|
Texto Anterior | Próximo Texto | Índice
comentário
Série renovou a ficção televisiva
CÁSSIO STARLING CARLOS
CRÍTICO DA FOLHA
Para quem ainda vive ou
se lembra, a febre começou nos anos 60, quando
eles se chamavam doutor
Kildare ou Marcus Welby
e já guardavam, além do
poder de salvar vidas, o de
expor as entranhas de uma
sociedade. Nos anos 70, foi
a vez do escárnio, na figura
dos cirurgiões aloprados
de "M.A.S.H.", a série criada a partir da visão cáustica e antibélica imaginada
pouco antes no cinema
por Robert Altman em
pleno tempo de guerra.
Já nos 80, a desilusão
contaminou a amargura
do tom e infeccionou com
um novo realismo o hospital de "St. Elsewhere", preparando o terreno para o
impacto que "ER" provocaria na década seguinte.

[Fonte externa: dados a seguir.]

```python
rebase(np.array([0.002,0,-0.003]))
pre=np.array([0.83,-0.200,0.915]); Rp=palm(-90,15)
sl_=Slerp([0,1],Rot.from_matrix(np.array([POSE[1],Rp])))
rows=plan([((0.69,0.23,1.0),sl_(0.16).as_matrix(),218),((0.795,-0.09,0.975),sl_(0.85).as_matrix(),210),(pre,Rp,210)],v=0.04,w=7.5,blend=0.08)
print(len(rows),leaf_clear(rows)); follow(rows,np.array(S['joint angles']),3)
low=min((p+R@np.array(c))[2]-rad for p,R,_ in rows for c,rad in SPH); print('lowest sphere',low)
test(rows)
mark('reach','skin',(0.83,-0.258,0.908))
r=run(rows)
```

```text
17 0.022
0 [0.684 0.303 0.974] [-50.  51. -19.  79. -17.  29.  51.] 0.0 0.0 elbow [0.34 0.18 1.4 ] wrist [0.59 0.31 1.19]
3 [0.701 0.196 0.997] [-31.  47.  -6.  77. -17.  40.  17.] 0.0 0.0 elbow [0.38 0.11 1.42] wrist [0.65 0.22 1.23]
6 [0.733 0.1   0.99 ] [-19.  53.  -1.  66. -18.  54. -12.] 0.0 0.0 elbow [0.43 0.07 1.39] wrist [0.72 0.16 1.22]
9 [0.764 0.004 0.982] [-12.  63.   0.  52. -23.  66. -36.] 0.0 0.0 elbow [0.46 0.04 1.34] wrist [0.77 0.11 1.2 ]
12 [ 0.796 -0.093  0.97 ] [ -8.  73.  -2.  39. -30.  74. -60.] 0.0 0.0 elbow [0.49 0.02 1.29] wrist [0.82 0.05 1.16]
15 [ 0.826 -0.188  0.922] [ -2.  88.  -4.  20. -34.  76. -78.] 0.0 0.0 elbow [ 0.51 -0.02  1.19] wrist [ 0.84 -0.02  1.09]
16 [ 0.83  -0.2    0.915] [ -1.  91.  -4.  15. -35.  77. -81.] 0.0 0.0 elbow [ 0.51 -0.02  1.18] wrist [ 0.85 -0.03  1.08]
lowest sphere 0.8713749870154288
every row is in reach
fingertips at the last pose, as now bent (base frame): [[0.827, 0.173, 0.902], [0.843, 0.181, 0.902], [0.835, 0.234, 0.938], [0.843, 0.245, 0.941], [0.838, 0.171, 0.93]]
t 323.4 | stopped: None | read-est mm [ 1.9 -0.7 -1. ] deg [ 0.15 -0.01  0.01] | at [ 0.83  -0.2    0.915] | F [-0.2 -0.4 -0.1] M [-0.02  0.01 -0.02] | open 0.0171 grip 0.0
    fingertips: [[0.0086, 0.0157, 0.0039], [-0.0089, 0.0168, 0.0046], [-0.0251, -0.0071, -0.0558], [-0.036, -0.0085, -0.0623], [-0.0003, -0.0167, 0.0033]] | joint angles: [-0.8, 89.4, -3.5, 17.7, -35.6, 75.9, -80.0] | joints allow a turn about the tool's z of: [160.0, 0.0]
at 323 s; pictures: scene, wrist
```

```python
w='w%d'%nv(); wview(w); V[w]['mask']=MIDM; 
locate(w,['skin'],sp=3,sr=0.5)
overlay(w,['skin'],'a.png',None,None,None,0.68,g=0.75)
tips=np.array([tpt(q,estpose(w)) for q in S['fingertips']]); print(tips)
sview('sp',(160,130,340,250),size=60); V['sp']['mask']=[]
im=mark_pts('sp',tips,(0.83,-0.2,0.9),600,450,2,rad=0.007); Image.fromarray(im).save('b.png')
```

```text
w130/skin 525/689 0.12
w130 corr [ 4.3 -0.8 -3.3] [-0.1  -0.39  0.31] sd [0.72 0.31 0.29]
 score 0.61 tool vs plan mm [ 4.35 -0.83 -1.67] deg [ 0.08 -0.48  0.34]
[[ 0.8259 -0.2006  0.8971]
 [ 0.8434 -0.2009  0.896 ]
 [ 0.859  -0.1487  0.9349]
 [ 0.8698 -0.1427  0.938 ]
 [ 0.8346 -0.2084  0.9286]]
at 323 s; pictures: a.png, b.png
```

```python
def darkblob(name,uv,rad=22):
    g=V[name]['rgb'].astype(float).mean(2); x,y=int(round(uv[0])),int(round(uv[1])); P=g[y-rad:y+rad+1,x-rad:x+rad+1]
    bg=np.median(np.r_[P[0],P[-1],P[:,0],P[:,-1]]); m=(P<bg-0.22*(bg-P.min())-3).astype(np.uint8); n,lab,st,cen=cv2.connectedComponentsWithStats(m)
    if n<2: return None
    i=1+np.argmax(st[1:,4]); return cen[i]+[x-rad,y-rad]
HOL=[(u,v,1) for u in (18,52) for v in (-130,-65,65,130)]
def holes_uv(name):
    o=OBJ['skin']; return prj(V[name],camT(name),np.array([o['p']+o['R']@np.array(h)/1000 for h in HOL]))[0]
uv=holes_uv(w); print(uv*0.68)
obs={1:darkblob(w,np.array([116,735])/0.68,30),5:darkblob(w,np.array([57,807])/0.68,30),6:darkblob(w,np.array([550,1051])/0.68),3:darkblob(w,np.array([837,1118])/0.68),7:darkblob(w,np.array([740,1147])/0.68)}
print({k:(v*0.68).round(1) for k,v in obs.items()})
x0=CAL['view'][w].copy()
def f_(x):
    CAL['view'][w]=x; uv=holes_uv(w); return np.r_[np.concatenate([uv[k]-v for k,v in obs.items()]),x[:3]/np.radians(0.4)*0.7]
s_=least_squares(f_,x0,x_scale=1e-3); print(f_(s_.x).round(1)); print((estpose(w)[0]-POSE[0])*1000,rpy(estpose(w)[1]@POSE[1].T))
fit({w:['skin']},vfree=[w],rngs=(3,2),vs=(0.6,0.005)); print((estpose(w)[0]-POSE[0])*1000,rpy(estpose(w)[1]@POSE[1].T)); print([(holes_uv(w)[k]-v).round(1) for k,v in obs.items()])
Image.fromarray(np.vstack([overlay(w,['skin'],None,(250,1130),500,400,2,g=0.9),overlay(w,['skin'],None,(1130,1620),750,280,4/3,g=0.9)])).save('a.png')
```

Com "ER" chegou o momento de o médico, este
semideus de nossa ficção
cotidiana, abandonar seu
avental de homem bom e
ícone virtuoso e encarnar
fragilidades diante do bem
e do mal e, sobretudo, da
vida e da morte.
Os corredores do pronto-socorro do Chicago
County Hospital lotaram
de milhares de histórias de
perdas. E refletiram com
audácia e pertinência a
dor das mutações sociais e
das crises morais, tantas
rupturas de um tempo saturado de urgências.
O sucesso avassalador
de "ER" foi efeito, sem dúvida, da conjugação de fatores, como a combinação
de habilidades narrativas,
astúcias temáticas e a injeção de um ritmo taquicárdico nas ficções de TV. E
de talentos, como a trinca
de criação, produção e
execução a cargo de Michael Crichton, Spielberg
e John Wells.
Com a força de um desfibrilador, "ER" revitalizou
a ficção de TV, enquanto
"Chicago Hope", sua companheira de berçário e
concorrente direta, foi
mandada para a UTI e entrou num longo coma.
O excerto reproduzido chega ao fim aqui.